I defined my schema under the FrontendAppV2 API name, so instances can use that kind and Kro knows how to match them.

I store this file in Git (under develop/app/) and sync it using Argo CD.

This way, I can declaratively define the state of my service through Git alone — Kro and Argo CD take care of the rest.

🔁 Full Automation: From Tag → Git → Kro Apply

Here’s how I fully automated the flow using Kargo:

1. Push a new Docker image to the registry
2. Kargo detects it via Warehouse, creates a Freight
3. Stage triggers a yaml-update that modifies instance.yaml
4. Commit + push to Git
5. Argo CD detects the change and syncs
6. Kro sees the updated instance and renders new resources

The key part is the yaml-update step in Kargo:

- key: spec.values.deployment.tag
  value: ${{ quote(imageFrom(vars.imageRepo, warehouse(vars.warehouseName)).Tag) }}

Each change to the image tag automatically flows into Git, then into Kro, and finally into the cluster.

💥 Pitfalls I Ran Into (and How I Fixed Them)

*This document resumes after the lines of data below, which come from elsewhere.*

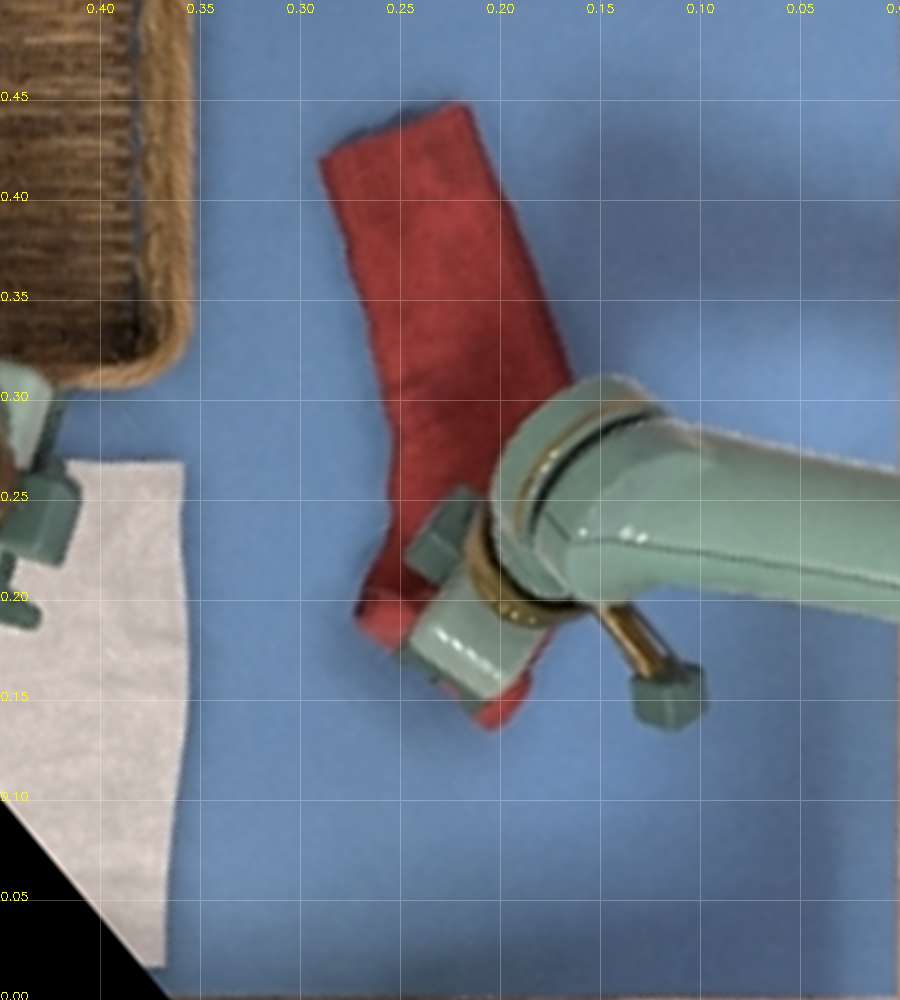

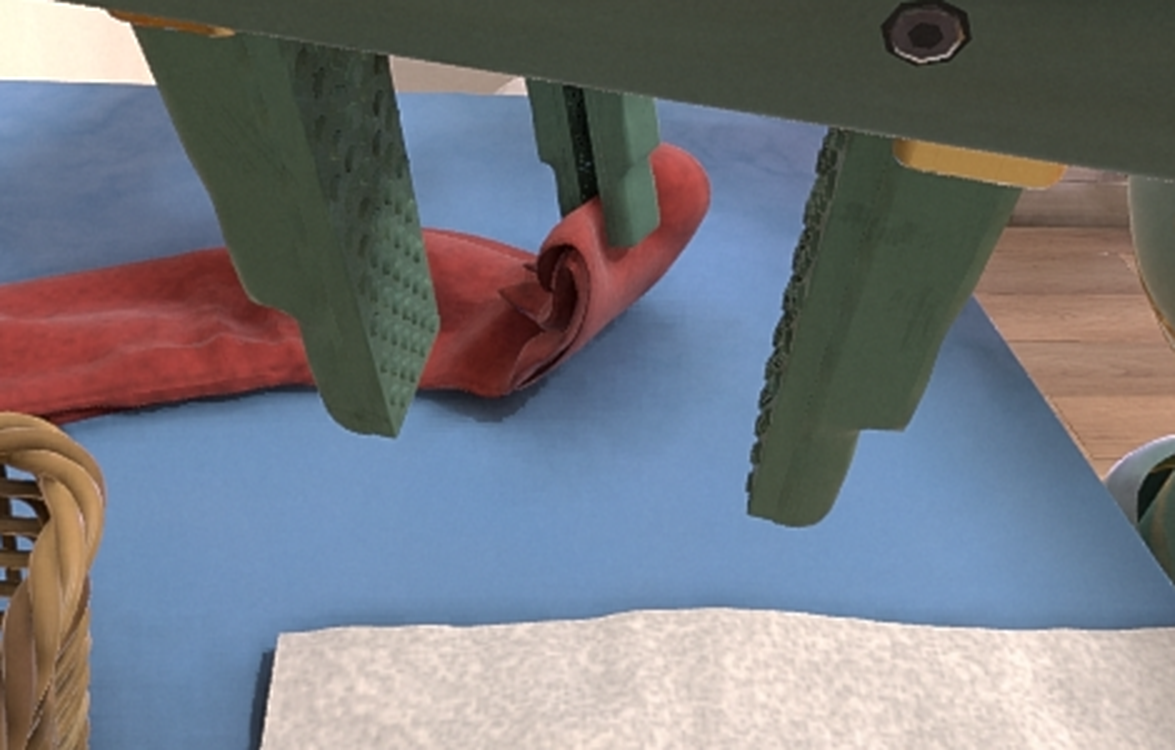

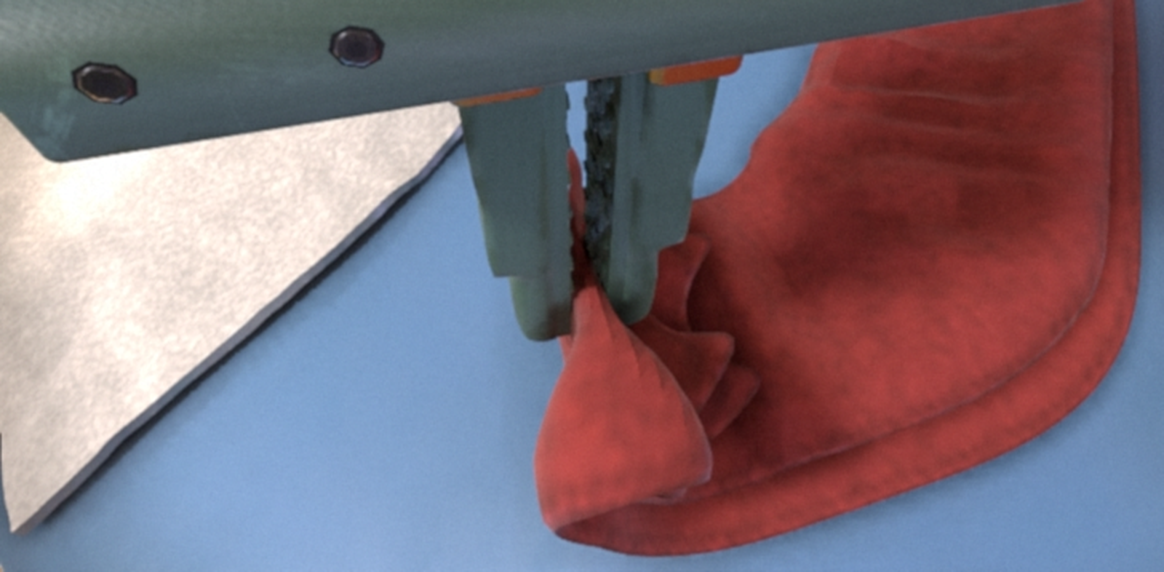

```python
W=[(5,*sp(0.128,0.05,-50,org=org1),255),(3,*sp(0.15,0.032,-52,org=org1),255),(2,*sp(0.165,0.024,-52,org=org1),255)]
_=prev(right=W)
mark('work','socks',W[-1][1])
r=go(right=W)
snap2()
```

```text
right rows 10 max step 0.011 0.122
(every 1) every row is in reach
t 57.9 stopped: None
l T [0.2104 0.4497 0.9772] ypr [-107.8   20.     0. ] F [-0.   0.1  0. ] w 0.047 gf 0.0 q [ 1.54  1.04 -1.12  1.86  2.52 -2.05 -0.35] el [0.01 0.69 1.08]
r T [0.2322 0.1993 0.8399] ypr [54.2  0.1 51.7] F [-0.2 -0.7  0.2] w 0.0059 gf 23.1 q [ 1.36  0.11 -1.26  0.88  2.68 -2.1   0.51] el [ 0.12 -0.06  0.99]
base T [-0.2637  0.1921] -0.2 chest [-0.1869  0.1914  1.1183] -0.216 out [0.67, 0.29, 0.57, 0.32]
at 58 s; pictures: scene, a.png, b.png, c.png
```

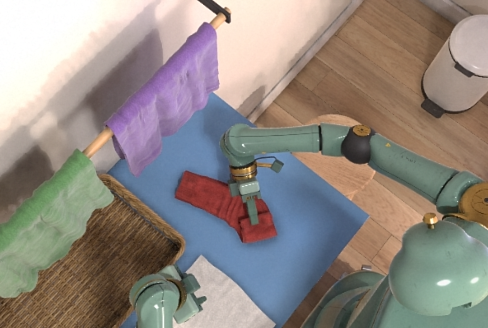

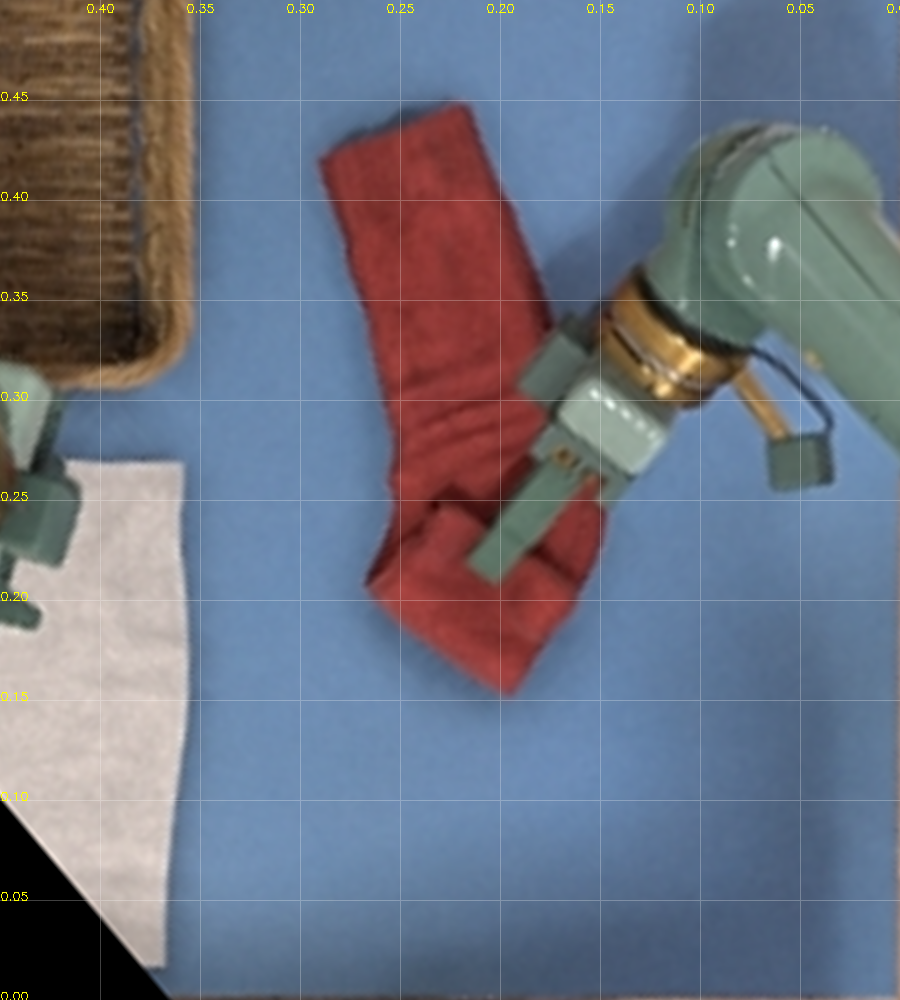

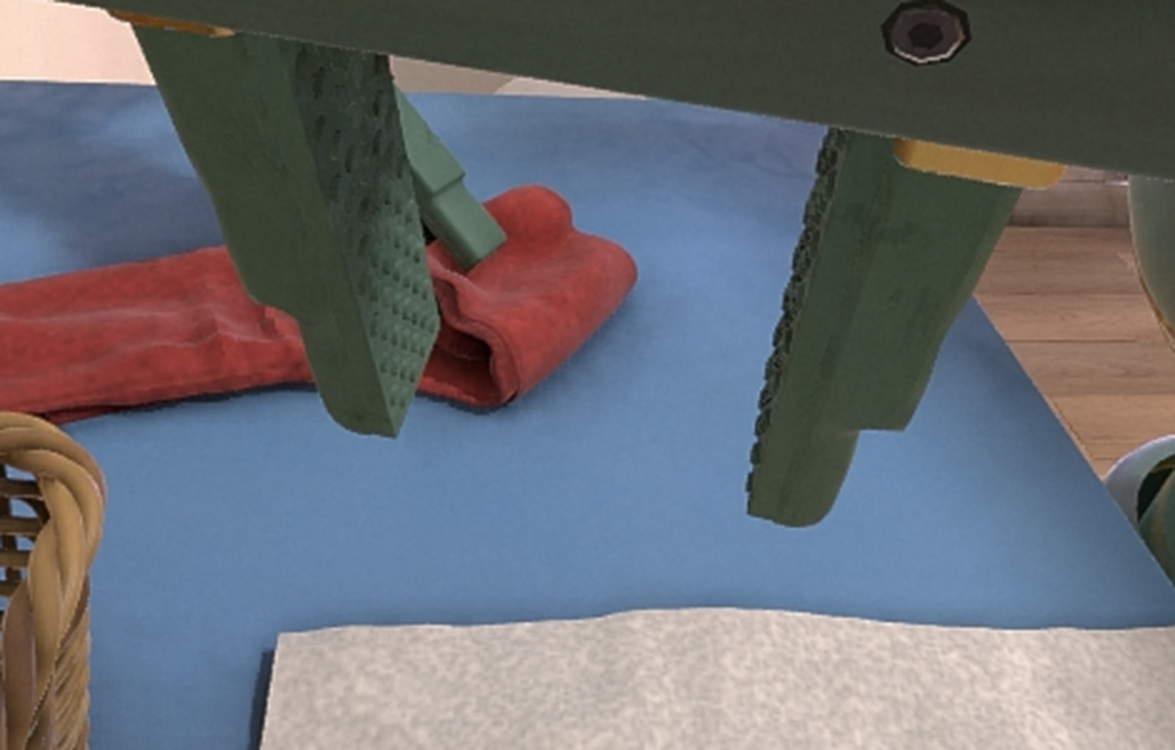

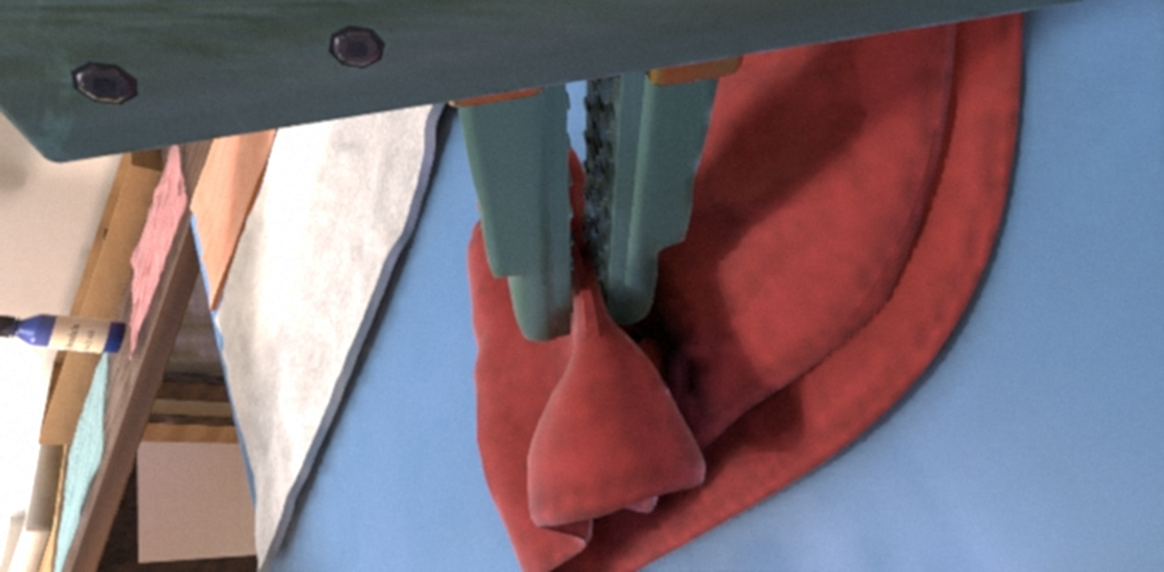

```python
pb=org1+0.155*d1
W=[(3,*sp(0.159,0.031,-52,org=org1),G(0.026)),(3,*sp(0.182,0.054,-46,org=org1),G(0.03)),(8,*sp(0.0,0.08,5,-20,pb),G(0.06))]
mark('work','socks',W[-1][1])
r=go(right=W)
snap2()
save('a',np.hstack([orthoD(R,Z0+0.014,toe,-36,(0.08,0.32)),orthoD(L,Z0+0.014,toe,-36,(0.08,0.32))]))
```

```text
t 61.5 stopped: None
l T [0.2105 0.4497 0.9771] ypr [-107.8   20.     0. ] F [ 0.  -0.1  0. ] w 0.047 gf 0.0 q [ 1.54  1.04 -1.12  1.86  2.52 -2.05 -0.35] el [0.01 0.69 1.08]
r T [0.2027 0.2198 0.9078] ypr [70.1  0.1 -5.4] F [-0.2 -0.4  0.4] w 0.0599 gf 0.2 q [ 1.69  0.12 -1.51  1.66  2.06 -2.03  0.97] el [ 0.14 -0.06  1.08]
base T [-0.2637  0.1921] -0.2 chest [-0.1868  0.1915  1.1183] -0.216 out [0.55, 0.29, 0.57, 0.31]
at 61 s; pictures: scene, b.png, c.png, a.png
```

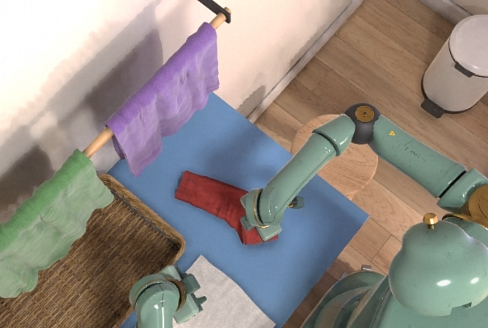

Here are some real-world issues I hit:

1️⃣ Resource didn’t apply, but no error
I had a Service template written correctly — but nothing showed up in the cluster.
Turns out the schema was missing a type, so the value failed to render and Kro skipped the whole resource.

2️⃣ Tag value caused type mismatch
My Kargo yaml-update wrote the tag as a number (1.0.1 → 1), and Kro rejected it.
Fix: wrap the tag in quote() to force it into a string.

3️⃣ Kro skipped update due to unchanged generation
Kro uses generation and delta logic. If the rendered output is identical, it won’t re-apply.
The log says:
Skipping update due to unchanged generation

4️⃣ Debugging requires watching the logs
Kro doesn’t show much in the UI. I rely on controller logs to confirm updates:

Found deltas for resource  
Skipping update due to unchanged generation

🧭 Where Kro Fits in My GitOps Architecture

Kro is now the template engine of my GitOps setup.

It’s not just a Helm alternative. It enables me to:

• Separate structure (schema)
• Abstract resource definitions (template)
• Provide values through Git (instance.yaml)

With Argo CD syncing and Kargo promoting, I now have a full GitOps chain that’s clean, traceable, and reproducible:

Docker tag → Git commit → Argo CD sync → Kro apply

Each deployment is versioned and explainable — no more “mystery state” in the cluster.

🔎 Bonus: My Environment Setup

Currently, I’m using this setup in the develop namespace.
Each environment (dev, staging, prod) gets its own instance.yaml and Argo CD Application.

For production, I plan to use separate Git paths and isolate sync targets.

More on that in the next article.

🔜 Coming Next: Designing a Clean GitOps Repo Structure

In the next part, I’ll show how I organize:

• Git repo layout (per service + environment)
• ApplicationSet management
• How Kro, Argo CD, and Kargo all connect together

If you’re building your own GitOps setup, I hope this post saved you some time — and helped demystify how Kro works behind the scenes.